Pengunjung dapat menikmati suasana khas pesisir dengan menggunakan kapal wisata khusus yang disediakan oleh pengelola.
“Hobi memancing itu tidak hanya masyarakat kita, tapi juga Malaysia dan Singapura. Kami menyediakan fasilitas khusus bagi para pemancing yang sangat diminati.
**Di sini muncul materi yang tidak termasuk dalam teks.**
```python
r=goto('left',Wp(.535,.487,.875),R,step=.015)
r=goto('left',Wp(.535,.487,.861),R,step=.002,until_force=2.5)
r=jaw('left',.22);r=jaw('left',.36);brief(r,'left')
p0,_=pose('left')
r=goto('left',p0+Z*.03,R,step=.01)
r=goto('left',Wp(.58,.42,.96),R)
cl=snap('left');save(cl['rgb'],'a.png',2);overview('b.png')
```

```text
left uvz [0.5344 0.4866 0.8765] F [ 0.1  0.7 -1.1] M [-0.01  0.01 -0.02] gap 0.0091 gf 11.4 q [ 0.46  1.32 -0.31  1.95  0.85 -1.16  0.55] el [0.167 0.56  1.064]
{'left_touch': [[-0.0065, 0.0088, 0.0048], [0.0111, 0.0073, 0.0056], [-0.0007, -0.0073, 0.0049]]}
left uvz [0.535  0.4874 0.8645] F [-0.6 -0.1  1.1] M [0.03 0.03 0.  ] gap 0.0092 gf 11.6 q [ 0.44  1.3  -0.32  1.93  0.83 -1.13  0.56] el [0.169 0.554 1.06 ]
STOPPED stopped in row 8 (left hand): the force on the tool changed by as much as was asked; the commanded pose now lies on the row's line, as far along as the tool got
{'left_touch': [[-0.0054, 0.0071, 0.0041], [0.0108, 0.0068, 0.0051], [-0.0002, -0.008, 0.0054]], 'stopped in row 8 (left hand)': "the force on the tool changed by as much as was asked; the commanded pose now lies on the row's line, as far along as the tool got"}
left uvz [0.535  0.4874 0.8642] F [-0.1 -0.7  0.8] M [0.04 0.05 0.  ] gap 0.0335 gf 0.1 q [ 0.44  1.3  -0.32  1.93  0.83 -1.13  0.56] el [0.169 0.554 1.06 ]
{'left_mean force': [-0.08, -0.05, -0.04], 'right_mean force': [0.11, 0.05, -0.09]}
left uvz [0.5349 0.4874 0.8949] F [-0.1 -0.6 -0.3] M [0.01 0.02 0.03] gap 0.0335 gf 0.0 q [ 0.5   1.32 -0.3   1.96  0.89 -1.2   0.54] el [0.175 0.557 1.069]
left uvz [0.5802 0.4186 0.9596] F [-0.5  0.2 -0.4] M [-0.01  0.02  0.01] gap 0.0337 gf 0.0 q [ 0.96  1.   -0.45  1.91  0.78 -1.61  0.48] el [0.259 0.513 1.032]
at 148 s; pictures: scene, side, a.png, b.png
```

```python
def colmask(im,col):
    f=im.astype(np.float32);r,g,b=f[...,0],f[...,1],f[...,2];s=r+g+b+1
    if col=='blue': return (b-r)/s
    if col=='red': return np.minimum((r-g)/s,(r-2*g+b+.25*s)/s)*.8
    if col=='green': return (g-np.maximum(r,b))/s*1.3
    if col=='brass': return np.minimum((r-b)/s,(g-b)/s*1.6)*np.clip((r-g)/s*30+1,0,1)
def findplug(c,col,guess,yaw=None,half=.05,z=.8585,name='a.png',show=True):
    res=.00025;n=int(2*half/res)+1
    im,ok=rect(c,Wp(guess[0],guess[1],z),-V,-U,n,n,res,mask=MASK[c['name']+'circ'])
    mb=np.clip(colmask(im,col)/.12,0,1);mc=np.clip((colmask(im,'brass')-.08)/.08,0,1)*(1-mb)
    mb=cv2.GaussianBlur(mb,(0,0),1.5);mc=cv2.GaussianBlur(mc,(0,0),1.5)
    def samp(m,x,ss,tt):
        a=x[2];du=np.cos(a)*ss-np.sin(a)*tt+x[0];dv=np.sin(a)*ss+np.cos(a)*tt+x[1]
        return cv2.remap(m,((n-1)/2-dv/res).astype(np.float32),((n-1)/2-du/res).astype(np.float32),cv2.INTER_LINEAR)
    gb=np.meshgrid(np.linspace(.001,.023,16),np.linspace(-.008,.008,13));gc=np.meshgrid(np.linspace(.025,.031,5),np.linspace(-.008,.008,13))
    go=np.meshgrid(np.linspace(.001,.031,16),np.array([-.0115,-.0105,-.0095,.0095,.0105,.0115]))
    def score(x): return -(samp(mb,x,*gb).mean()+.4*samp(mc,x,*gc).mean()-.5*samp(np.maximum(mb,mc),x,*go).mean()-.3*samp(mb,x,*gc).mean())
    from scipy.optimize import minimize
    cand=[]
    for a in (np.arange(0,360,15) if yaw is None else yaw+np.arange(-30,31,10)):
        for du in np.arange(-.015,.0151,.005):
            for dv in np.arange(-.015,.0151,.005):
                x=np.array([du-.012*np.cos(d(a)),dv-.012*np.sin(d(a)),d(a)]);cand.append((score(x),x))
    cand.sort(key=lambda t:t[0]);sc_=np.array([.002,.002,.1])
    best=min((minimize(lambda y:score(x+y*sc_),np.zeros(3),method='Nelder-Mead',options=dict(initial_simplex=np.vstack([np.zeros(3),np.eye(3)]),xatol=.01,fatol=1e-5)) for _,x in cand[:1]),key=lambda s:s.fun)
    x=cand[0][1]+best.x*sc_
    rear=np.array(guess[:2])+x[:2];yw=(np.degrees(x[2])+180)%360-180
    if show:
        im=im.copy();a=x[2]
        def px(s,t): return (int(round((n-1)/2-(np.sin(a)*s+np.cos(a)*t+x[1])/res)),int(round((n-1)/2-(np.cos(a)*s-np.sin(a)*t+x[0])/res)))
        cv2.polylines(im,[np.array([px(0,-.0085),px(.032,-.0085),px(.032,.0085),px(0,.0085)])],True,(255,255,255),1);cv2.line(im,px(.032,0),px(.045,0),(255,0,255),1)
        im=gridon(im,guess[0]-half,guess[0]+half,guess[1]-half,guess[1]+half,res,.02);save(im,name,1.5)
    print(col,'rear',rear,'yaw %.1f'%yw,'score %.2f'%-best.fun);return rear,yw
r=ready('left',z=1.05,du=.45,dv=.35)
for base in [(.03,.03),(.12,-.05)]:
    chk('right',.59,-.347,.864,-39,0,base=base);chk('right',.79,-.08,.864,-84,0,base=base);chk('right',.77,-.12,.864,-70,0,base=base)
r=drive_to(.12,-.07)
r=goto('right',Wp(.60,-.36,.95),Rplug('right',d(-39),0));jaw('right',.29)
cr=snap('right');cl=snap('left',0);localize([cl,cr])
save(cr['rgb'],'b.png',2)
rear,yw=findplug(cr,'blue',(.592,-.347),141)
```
Ini adalah salah satu daya tarik utama Kelong Pancing Madu 3,” ujar Raja Fahrurrozi.
Ia menambahkan bahwa tujuan utama pembangunan Kelong ini adalah untuk meningkatkan ekonomi masyarakat pesisir melalui sektor pariwisata.
“Harapan kami dengan MOU, Destinasi wisata di Tanjungpinang bisa terpromosi di Malaysia hingga banyak wisatawan berkunjung,” jelas Raja Fahrurrazi.
Nayy Al Musafir Johor telah aktif mempromosikan Kelong Madu 3 sebagai objek wisata utama di Tanjungpinang, tidak hanya di Malaysia, tetapi juga di negara-negara lain.
Kerjasama ini diharapkan dapat mempererat hubungan antara Singapura, Malaysia, dan Indonesia, serta mendorong peningkatan ekonomi masyarakat setempat.

Owner Nayy Al Musafir Johor, Juanda Bin Porigi menyebut Kelong Madu 3 sebagai destinasi yang menarik bagi wisatawan yang memiliki hobi memancing.
Selain itu, pengunjung juga dapat membawa keluarga untuk menginap dan merasakan suasana khas Melayu di tempat tersebut.
“Kami sudah membawa rombongan 70 orang dari Malaysia dan ke depan akan ada lebih banyak lagi,” ujranya.
Juanda menambahkan, berbagai keunikan berwisata di Kelong Pancing Madu 3 diyakini akan menjadi daya tarik wisatawan untuk berkunjung.
“Baharinya, lautnya, keselesaan (nyaman. red). Apalagi yang menarik disini adalah sejarahnya. Kami asalnya dari Melayu, tahu sejarah, disinilah tempatnya dahulu,” ungkap Juanda.